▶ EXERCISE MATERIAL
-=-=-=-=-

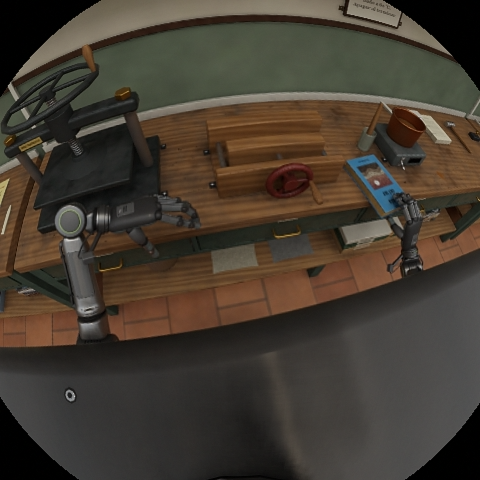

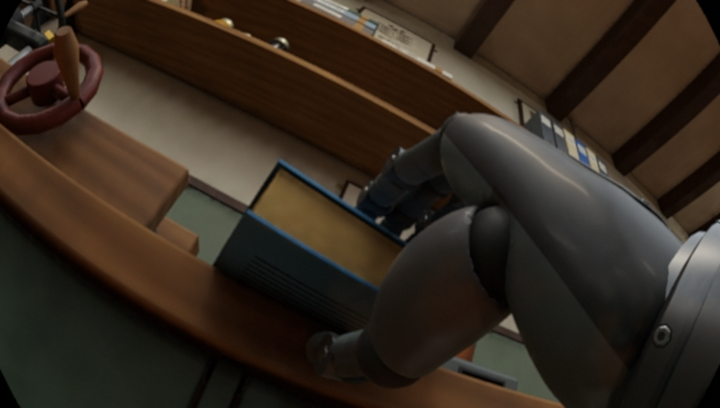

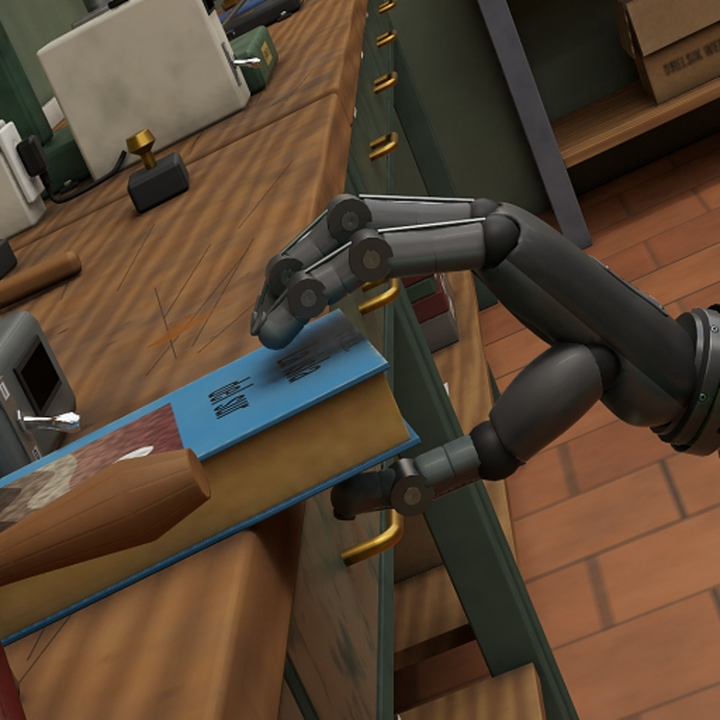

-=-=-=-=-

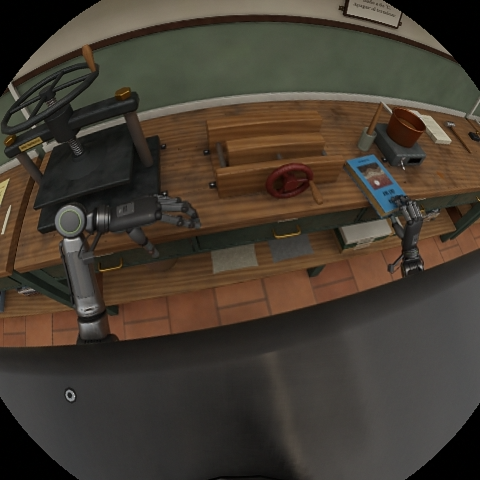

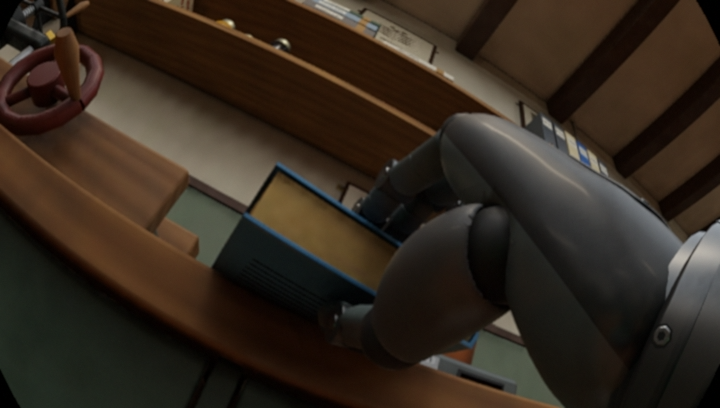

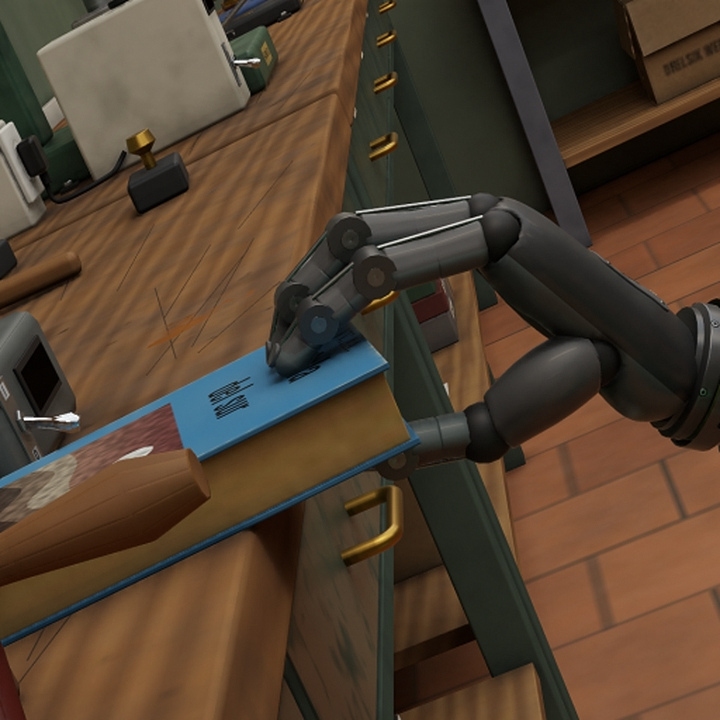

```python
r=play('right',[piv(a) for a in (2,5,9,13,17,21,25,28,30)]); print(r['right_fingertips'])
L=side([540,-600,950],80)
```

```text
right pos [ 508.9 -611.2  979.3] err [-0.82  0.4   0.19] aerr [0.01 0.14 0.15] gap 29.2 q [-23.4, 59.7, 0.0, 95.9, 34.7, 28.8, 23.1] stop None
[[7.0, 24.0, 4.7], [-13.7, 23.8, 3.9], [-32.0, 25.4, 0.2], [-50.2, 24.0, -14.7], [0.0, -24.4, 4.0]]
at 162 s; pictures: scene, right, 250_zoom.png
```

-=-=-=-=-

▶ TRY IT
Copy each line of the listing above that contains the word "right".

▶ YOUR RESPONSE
r=play('right',[piv(a) for a in (2,5,9,13,17,21,25,28,30)]); print(r['right_fingertips'])
right pos [ 508.9 -611.2  979.3] err [-0.82  0.4   0.19] aerr [0.01 0.14 0.15] gap 29.2 q [-23.4, 59.7, 0.0, 95.9, 34.7, 28.8, 23.1] stop None
at 162 s; pictures: scene, right, 250_zoom.png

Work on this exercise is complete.